Solche Ängste scheinen übertrieben, denn sobald die Märkte in Panik geraten, handeln der Kongress und der Präsident normalerweise. Genau das geschah 2013, als die Republikaner versuchten, die Schuldenobergrenze zu nutzen, um Obamacare zu streichen.
Aber wir leben nicht mehr in normalen politischen Zeiten. Die großen politischen Parteien sind so polarisiert wie nie zuvor. Anfang dieses Jahres mussten wir den längsten Regierungsstillstand in der Geschichte über die Ausgabenprioritäten der Bundesregierung ertragen.

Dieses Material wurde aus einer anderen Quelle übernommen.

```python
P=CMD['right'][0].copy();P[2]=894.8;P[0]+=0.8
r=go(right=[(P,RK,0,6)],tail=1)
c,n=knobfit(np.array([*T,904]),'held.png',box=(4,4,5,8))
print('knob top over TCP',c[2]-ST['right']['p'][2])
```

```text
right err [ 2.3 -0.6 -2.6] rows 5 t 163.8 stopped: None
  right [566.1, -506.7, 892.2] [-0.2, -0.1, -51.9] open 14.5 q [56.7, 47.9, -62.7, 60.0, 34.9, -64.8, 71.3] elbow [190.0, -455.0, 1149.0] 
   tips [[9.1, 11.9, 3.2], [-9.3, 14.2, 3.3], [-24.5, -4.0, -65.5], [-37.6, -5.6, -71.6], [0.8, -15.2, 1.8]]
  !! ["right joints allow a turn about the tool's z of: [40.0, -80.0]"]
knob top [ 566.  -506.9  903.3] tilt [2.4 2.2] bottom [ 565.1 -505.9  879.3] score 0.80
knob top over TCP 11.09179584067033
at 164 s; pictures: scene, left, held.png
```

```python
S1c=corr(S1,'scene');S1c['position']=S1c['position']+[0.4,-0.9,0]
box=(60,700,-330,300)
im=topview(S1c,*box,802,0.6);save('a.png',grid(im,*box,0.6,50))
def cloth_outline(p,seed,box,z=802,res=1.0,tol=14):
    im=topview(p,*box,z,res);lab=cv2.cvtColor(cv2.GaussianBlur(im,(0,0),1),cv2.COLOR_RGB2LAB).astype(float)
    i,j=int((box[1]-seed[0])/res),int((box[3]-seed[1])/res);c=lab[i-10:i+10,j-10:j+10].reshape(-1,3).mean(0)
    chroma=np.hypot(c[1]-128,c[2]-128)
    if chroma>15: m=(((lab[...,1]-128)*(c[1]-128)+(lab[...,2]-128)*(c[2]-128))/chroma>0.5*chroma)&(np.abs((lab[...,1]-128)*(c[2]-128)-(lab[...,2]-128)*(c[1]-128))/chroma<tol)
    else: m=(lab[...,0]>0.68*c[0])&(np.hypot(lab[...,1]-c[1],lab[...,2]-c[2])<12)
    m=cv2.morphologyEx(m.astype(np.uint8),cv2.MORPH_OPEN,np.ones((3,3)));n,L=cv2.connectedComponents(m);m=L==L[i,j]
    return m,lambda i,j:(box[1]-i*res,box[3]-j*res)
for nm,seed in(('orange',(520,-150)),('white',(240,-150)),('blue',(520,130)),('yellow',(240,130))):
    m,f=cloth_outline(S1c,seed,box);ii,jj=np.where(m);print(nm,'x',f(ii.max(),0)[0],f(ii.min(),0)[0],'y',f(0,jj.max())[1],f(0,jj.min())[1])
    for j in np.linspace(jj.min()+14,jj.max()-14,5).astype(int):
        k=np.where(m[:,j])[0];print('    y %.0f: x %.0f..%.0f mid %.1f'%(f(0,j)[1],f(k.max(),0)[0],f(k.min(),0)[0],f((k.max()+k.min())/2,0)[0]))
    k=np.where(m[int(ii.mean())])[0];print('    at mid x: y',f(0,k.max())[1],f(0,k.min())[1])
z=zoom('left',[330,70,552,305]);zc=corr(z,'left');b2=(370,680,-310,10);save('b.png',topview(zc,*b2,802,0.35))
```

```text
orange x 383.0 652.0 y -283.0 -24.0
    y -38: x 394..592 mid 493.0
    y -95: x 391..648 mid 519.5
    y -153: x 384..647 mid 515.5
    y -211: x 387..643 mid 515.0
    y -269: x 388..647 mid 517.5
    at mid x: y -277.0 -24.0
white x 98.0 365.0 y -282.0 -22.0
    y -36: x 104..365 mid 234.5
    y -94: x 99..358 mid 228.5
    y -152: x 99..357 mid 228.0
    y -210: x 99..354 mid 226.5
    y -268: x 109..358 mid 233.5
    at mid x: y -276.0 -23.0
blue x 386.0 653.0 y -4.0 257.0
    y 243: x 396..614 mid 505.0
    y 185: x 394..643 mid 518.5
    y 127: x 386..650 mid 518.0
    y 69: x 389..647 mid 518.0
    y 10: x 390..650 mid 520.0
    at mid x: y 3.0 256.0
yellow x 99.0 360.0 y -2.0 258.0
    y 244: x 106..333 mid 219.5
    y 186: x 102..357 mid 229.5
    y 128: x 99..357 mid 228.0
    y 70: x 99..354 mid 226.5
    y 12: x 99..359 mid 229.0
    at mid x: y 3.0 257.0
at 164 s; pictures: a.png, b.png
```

Präsident Donald Trump will die Schuldenobergrenze anheben, damit er seine Ausgabenprioritäten für das nächste Fiskaljahr durchsetzen kann, zu denen das Militär, die Grenzsicherheit und die Grenzmauer gehören. Auch die Demokraten wollen die Ausgaben erhöhen, allerdings in Bereichen, in denen die Republikaner Kürzungen sehen wollen: im Wohnungsbau, im Bildungswesen und in der Umwelt.
Gibt es einen besseren Weg?
Die USA sind eines der wenigen Länder mit einer Schuldenobergrenze. Andere Regierungen arbeiten effektiv ohne sie. Amerika könnte das auch.
Eine Schuldenobergrenze zu haben ist dysfunktional. Sie macht es dem Finanzministerium schwerer, Rechnungen zu bezahlen, wenn sie fällig sind.
Die beste Lösung wäre, die Obergrenze einfach ganz abzuschaffen. Der Kongress hat bereits die Ausgaben und die Steuergesetze genehmigt, die mehr Schulden erfordern; er sollte nicht auch noch die zusätzliche Kreditaufnahme genehmigen müssen.
Es sollte daran erinnert werden, dass die ursprüngliche Schuldenobergrenze eingeführt wurde, weil der Kongress nicht schnell genug zusammentreten und die notwendigen Ausgaben für einen Krieg genehmigen konnte. Im Jahr 1917 reiste man mit der Eisenbahn über Land und brauchte Tage, um nach Washington zu gelangen. Das machte damals Sinn. Heute nicht mehr so sehr.
Dies ist eine aktualisierte Version eines Artikels, der ursprünglich am 19. Juli 2017 veröffentlicht wurde.